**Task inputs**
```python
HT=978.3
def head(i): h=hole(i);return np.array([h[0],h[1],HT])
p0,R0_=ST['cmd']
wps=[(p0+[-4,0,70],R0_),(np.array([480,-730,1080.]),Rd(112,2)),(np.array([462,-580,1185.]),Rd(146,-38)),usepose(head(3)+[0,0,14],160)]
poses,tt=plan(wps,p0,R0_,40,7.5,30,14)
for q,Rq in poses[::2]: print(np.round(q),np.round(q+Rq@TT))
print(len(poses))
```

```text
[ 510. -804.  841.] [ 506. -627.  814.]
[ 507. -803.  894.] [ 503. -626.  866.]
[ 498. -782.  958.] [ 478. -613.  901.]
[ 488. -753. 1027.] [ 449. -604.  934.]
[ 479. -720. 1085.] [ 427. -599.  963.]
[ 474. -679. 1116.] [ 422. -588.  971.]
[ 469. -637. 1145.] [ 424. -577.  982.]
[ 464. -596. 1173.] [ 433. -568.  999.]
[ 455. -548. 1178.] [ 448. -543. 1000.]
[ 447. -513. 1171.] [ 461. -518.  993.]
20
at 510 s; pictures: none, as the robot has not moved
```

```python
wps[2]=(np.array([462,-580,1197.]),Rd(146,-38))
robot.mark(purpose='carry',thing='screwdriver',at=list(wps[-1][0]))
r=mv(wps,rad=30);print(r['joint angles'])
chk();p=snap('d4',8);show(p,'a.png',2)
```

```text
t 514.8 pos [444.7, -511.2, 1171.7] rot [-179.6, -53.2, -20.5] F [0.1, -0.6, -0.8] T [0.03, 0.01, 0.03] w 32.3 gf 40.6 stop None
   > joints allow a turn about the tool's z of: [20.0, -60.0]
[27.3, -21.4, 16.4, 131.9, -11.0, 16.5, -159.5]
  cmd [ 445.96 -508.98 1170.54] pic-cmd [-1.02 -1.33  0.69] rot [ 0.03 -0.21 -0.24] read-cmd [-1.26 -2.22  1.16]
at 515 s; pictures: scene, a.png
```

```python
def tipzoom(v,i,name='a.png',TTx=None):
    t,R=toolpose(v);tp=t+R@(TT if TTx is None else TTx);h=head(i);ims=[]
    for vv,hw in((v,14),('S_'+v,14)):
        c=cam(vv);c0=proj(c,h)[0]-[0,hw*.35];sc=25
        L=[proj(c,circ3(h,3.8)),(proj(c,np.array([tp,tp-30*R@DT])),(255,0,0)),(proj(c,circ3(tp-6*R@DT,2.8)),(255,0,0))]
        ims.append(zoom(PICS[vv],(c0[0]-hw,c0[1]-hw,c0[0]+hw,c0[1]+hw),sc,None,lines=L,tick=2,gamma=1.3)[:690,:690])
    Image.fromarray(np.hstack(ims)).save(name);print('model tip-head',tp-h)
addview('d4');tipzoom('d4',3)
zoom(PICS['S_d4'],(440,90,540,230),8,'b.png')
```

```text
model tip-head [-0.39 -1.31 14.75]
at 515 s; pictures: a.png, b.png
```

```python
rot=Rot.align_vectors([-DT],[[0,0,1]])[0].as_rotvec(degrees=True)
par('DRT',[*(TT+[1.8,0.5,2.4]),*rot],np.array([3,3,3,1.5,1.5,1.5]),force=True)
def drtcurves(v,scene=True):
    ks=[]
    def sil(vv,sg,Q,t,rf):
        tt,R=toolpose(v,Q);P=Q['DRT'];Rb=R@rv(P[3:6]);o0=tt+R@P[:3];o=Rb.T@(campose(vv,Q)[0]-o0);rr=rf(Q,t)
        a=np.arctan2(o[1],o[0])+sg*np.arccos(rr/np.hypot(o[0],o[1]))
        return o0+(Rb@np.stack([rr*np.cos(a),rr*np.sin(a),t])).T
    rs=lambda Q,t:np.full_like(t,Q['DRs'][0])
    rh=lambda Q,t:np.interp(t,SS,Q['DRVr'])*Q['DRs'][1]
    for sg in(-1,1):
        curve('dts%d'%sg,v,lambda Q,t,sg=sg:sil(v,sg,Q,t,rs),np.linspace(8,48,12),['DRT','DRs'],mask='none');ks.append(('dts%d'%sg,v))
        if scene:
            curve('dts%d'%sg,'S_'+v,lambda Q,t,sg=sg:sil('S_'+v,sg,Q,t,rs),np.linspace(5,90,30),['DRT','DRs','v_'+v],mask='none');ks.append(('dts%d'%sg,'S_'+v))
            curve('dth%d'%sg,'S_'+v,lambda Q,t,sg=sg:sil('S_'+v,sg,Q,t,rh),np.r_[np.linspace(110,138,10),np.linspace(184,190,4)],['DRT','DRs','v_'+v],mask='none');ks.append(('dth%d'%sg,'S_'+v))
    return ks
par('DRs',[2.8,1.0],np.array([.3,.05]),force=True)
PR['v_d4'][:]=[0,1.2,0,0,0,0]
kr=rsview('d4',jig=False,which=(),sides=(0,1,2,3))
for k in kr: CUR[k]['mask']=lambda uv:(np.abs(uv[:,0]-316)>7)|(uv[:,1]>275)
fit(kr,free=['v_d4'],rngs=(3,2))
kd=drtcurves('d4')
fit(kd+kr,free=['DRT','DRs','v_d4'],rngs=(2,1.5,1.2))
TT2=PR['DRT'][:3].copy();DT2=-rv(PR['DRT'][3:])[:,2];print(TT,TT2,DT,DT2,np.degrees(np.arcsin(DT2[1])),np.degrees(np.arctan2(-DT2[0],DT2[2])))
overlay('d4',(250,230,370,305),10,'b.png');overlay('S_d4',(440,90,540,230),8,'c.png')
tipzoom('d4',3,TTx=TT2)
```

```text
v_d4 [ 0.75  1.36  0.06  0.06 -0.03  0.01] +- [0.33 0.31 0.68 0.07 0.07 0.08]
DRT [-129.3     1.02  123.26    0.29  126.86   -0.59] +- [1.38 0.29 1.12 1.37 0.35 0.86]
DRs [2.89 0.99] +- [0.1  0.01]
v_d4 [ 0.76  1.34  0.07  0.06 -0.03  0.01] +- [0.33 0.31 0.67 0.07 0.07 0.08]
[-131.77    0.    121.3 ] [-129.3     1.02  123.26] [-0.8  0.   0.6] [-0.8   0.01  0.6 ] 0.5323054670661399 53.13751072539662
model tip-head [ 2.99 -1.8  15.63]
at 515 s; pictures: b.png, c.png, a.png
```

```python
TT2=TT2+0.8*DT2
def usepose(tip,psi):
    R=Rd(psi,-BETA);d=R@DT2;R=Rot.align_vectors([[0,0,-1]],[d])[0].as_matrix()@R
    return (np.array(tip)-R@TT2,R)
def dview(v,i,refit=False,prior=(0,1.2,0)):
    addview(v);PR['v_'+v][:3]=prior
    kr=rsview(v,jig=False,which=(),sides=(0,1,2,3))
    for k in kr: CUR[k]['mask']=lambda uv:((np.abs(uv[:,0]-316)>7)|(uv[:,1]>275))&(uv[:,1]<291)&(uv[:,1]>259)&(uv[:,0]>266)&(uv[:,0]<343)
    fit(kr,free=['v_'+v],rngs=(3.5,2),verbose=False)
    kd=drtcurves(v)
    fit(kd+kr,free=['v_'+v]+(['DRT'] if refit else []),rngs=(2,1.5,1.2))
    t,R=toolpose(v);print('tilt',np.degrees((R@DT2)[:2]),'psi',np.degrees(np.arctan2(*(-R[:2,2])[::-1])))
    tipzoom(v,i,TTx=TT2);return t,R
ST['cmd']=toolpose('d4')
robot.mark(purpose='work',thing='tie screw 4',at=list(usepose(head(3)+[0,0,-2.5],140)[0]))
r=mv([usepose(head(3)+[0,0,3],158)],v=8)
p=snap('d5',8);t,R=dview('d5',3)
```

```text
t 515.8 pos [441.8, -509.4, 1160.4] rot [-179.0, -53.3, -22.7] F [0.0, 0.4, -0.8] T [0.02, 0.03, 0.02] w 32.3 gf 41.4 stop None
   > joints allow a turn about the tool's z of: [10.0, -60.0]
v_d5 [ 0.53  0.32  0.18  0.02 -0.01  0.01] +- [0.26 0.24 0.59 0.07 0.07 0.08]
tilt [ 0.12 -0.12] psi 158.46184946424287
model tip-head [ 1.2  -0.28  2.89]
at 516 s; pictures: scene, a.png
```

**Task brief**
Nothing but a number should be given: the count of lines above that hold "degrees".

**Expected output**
3